Настроение у Волынского испортилось: друзей мало, а с приездом Пашки из Берлина врагов прибавится. Тут к Летнему саду еще одна карета подкатила. Но куда как пышнее кареты Волынского, вся позлащена, а спицы колес из чистого серебра. Выперся оттуда сморчок какой-то, весь в шелках, с лицом брюзги и обжоры. Пошагал среди вельмож, никому не кланяясь.
– Кто невежа сей? – спросил Волынский у Иогашки.
– Это кастрат Дреер, певун славный.
– Вот я палкой его! Почто наперед меня лезет?
– Сей каплун тыщу двести рублев берет из казны за арии…
Волынского даже замутило. У него в имениях 1600 крепостных мужиков, а он с них, сколь ни тужится, 400 рублей в год содрать не может… И такие деньги летят на арии кастрата!
– Каплунов всяких, – сказал обидчиво, – терплю только на столе своем, чтобы под соусом в сухарях подавали…
Летний дворец был иллюминован, светился – как китайский фонарь, весь в гуще боскетов еловых. Дворец-то деревянный, но выкрашен под мрамор и оттого издали великолепен казался. Еще недавно здесь Нева плескалась, но берег – стараниями Еропкина и Миниха – забутили. Еропкин тоже был здесь, прохаживался под руку с адмиралом Соймоновым, который волком глядел в сторону Волынского… «Еще один враг! И рядом с другом», – мрачно размышлял Волынский. А из грота, выложенного туфом, звенели фонтаны. В водяных струях, лампионами подсвеченных, сверкали заморские раковины. Толченое стекло, закрепленное в сводах, вспыхивало подобно бриллиантам. На морских конях куда-то по своим делам ехал Нептун с трезубцем; позолоченный живот Нептуна с толстым пупком обмывали невские воды. Вдоль парапета выстроились, как солдаты, «гениусы нужные» – Флоры, Мореплавания, Архитектуры, Фортуны и Терпсихоры. С птичьего двора кричали птицы диковинные, из-под куполов галерей тучами вырывались голуби… Таков был сад Летний при Анне Иоанновне.

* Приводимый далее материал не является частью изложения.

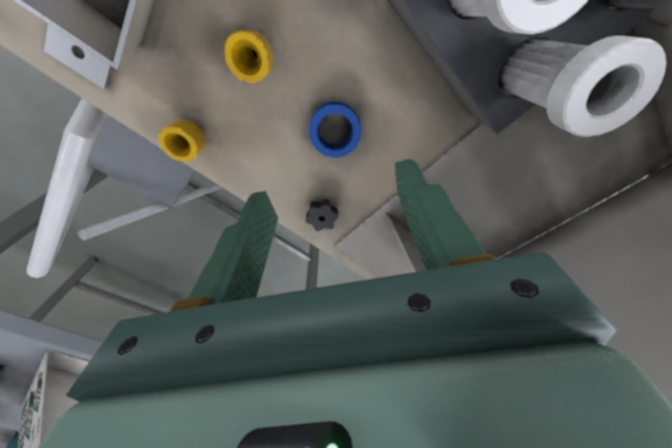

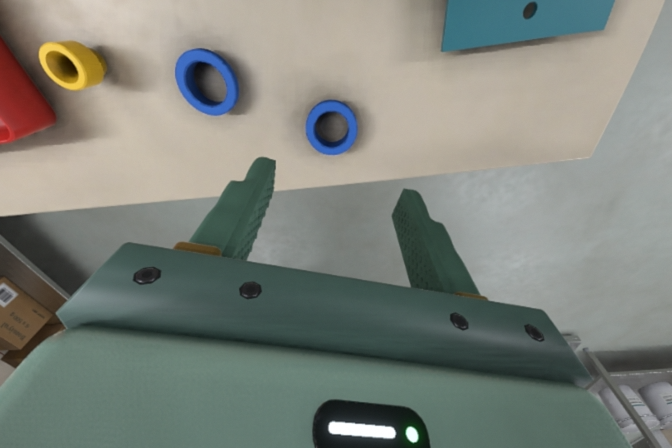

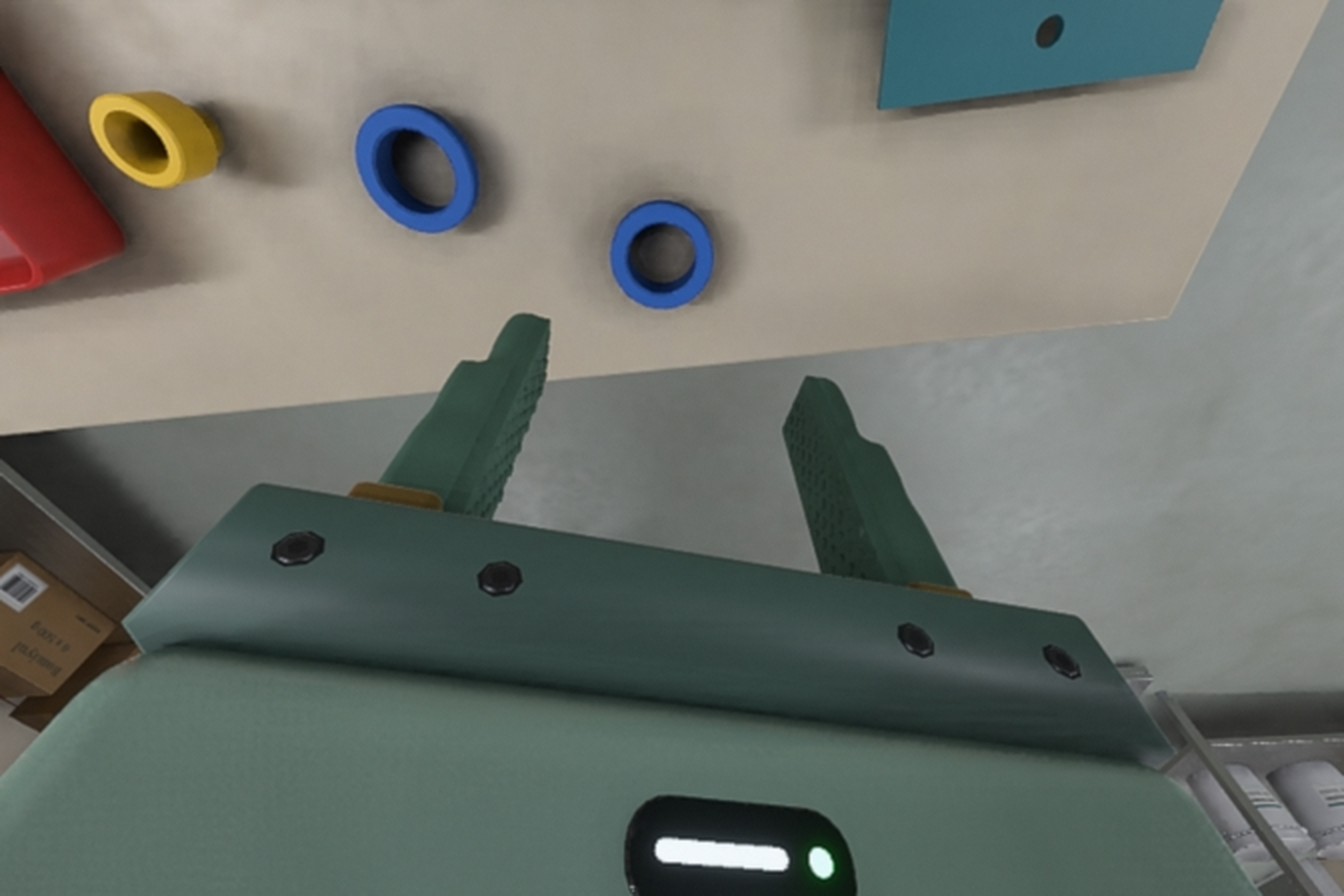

Между тем девки неаполитанские и флоренские (любимицы Рейнгольда Левенвольде) пели неистово. Котурны их гремели, под потолки сыпались трели. Вторили девкам нездешним голоса архиерейских певчих. В рясках и валенках стояли они за сценой, бася немилосердно. Каждый певчий изображал из себя добродетель – Смирение, Любовь, Благодарность и прочие невиданные в жизни штуки, какие только в театре и можно узреть. Волынский был от интермедии далек: встреча с Пашкой Ягужинским язвила сердце. И не шел из головы кастрат Дреер, такие деньги из казны шутя загребавший.
– Иогашка, а наши-то певчие за сколько спелись?
– Ну, рублев пять на всех им под конец дадут…
Неподалеку от персон важных сидел и пиит Тредиаковский.
– Чего этот губошлеп тут сидит? – снова спросил Волынский.
– По должности академической. Ныне Тредиаковский к переводам иностранным приставлен. Да и патрон у него изрядный.
– Чей же он клеотур? – допытывался Волынский у Иогашки.
– Князя Александра Куракина, тот еще с Парижу патронствует.
– Князя-то, – отвечал Волынский, подумав, – мне бить и неудобно, кажись. Так я душу на Тредиаковском отведу.
– На что вам, сударь, бить поэта невинного?
– А так… Поэту больно будет, а патрону его кисло.
В театре, над рядами вельмож и дам, потянуло дымком.
– Никак горим? – принюхался Волынский.
– Не, – утешил его Иогашка. – Это кой день леса полыхают.
– Как бы столица не спеклась в яичко от пожаров тех.
– Солдаты тушат. Мох горит, научно торфом прозываемый…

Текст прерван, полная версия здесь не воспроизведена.